Parabéns ao Instituto Santo Atanásio por ter entrado na justiça contra esse carteiraço do governo. A Gazeta do Povo noticiou o caso, podendo se inteirar sobre ele aqui. Apenas para não alongar, encerro com a citação de dois trechos da ação:
Por fim, a Resolução SESA N°1434/2020 requisita a publicidade em lugar visível do responsável legal pela celebração religiosa (…)
Qual a fundamentação sanitária desta norma? Absolutamente nenhuma.
Esse é o problema. O carteiraço tem imaginação fértil, alega boas intenções, mas carece de fundamentação real. Para encerrar:
Ao analisar o ordenamento federal e estadual, identificam-se em geral quatro fontes legais principais de restrição a direitos, fundamentadas na proteção contra a pandemia:
1) Uso de máscara de proteção individual (nível federal) – art. 3º-A, Lei Federal 13.979/2020;
2) Uso de máscara de proteção individual e disponibilização de álcool em gel a 70% (nível estadual – sem mencionar estabelecimentos religiosos), – art. 1º, Lei Estadual no 20.189/2020;
3) Esterilização de ambientes – art. 1º, Lei Estadual no 20.187/2020 (nível estadual – sem mencionar estabelecimentos religiosos);
4) Limitação do número de pessoas art. 1º, p.u., Lei Estadual no 20.205/2020.Desse modo, as limitações legais e legítimas ao culto têm se resumido a três: uso de máscaras, disponibilidade de álcool em gel, número de pessoas e esterilização de ambientes.

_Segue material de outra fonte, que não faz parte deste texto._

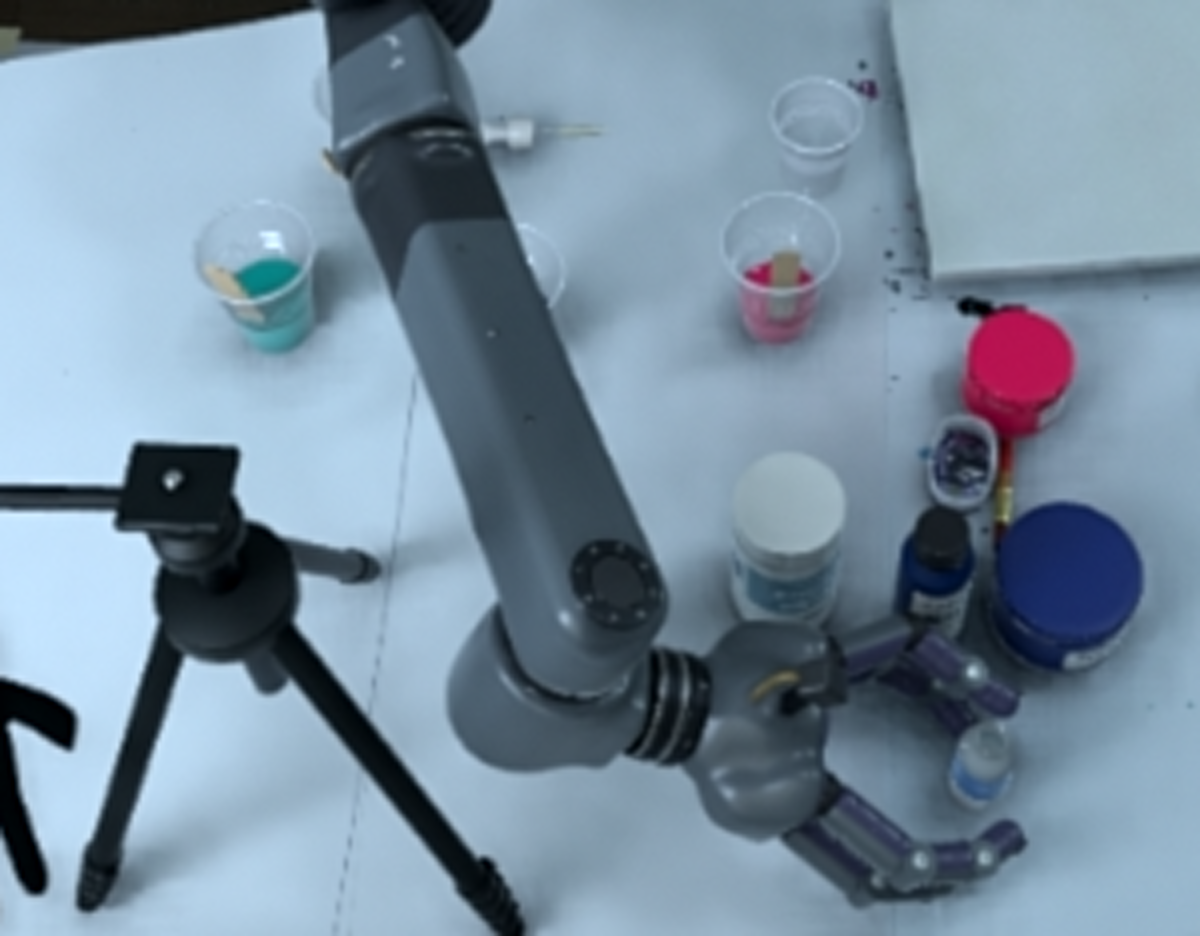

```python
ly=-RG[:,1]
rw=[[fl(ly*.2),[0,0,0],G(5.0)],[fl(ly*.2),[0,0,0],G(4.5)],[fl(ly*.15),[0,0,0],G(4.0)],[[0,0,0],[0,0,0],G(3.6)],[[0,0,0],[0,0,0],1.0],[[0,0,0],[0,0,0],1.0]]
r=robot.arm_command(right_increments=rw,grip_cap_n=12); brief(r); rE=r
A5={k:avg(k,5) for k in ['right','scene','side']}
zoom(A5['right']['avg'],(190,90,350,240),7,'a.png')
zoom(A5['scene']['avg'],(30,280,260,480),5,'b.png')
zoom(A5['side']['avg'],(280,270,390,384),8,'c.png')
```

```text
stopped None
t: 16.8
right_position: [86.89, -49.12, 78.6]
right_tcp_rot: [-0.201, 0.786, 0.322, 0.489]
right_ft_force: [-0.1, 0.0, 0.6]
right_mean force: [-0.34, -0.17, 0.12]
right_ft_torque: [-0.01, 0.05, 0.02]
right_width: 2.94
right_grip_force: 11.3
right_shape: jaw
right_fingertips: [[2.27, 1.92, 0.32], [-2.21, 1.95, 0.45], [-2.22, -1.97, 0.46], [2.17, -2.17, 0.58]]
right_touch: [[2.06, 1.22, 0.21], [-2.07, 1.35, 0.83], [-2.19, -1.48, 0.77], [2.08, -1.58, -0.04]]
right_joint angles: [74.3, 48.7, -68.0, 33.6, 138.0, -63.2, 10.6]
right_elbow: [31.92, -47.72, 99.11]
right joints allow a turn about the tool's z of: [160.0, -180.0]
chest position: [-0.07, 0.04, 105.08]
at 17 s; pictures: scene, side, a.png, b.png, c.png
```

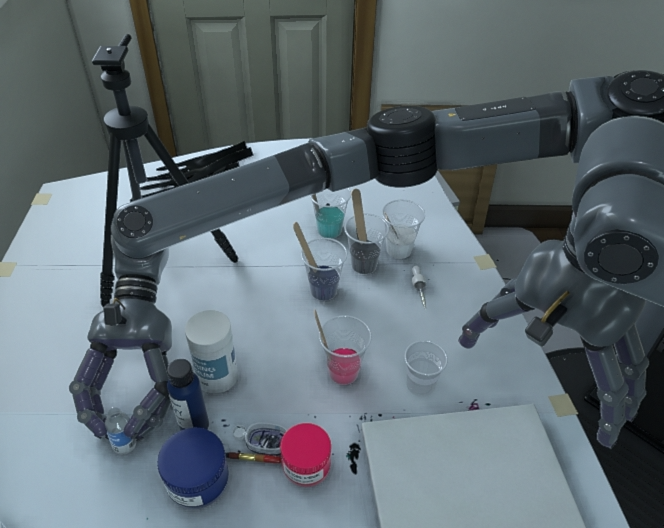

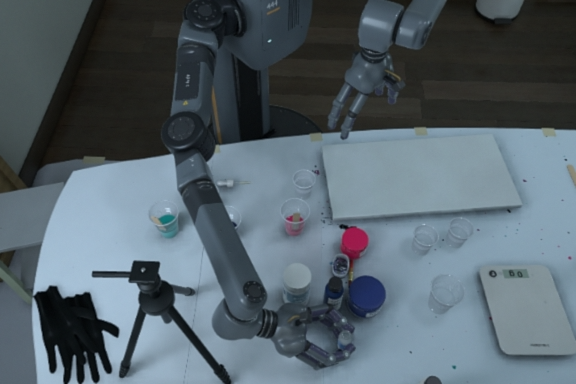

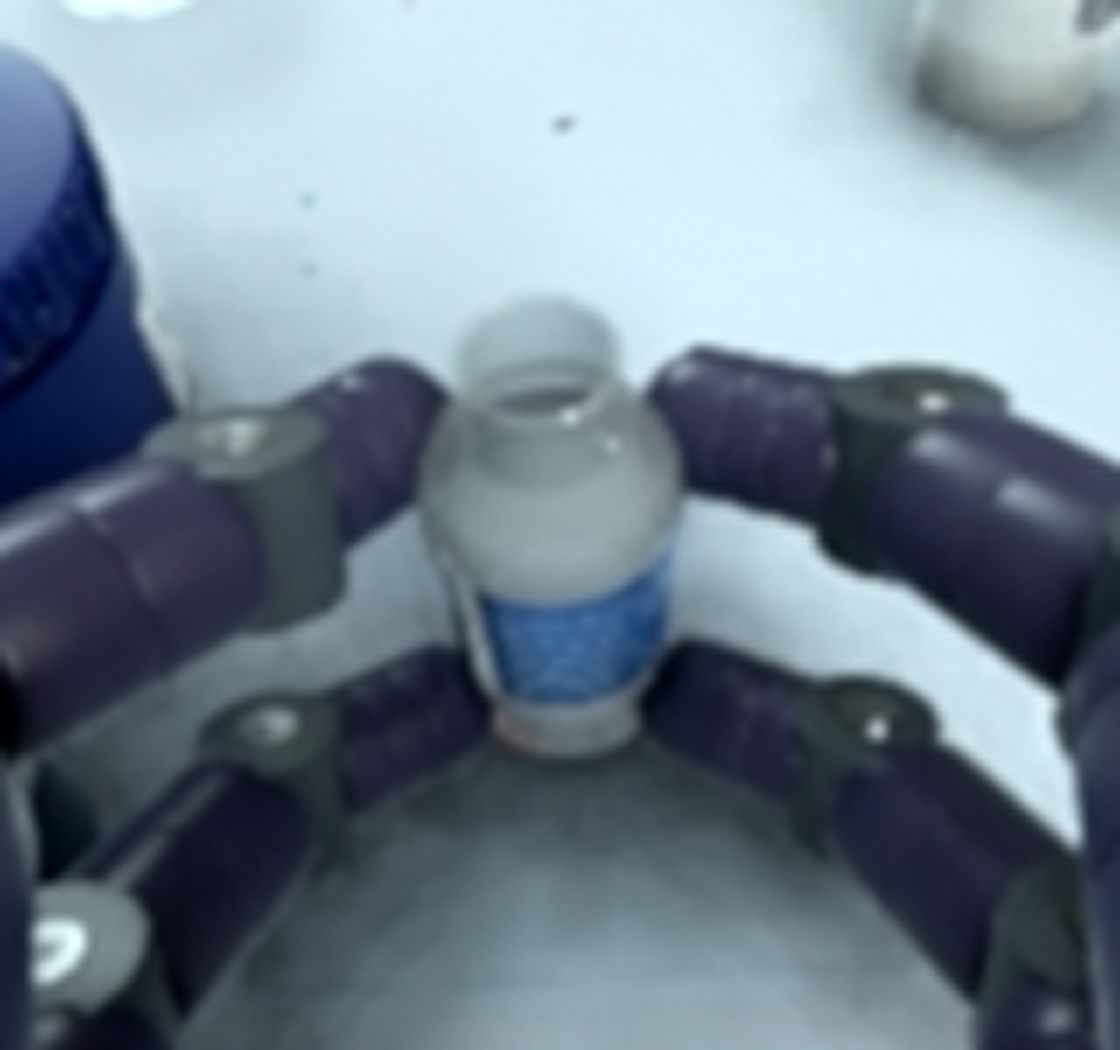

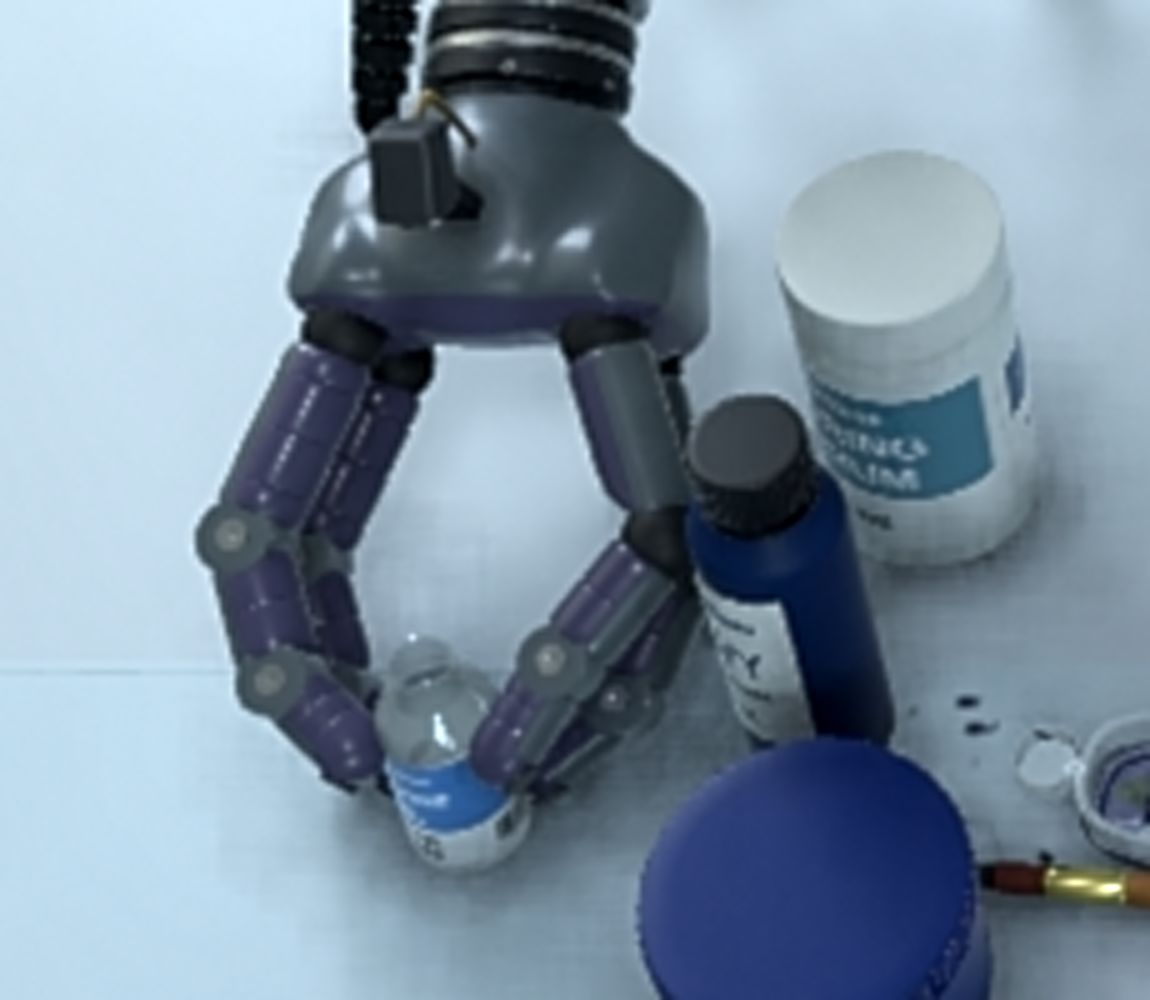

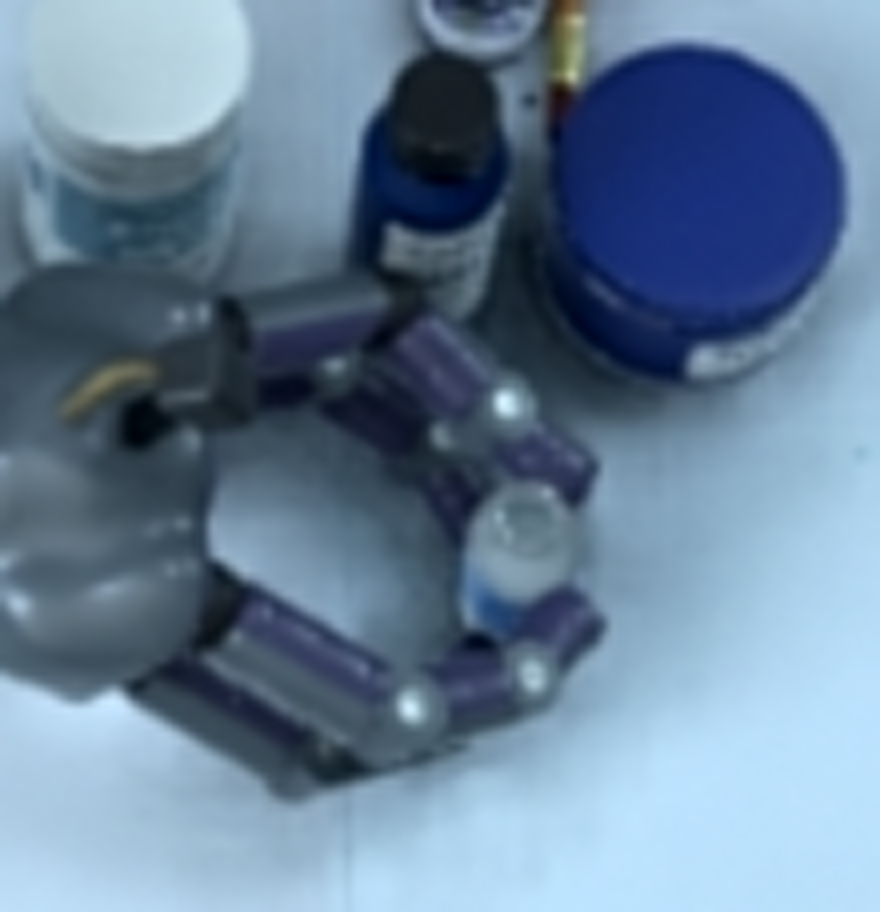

A Resolução 1434/2020, no entanto, inova no ordenamento jurídico: estabelece restrições duríssimas, especialmente em seus arts. 15, 16, 19, 20, 31 e 32, sem amparo legal ou constitucional. Ou seja, aquilo que nem as leis, nem os decretos realizaram, uma mera resolução de órgão público arroga-se na competência de fazer.
É notável que a Resolução não contenha menção alguma a Lei Estadual ou Federal específica que a suporte em suas medidas. Isso é óbvio: realmente não há base legal.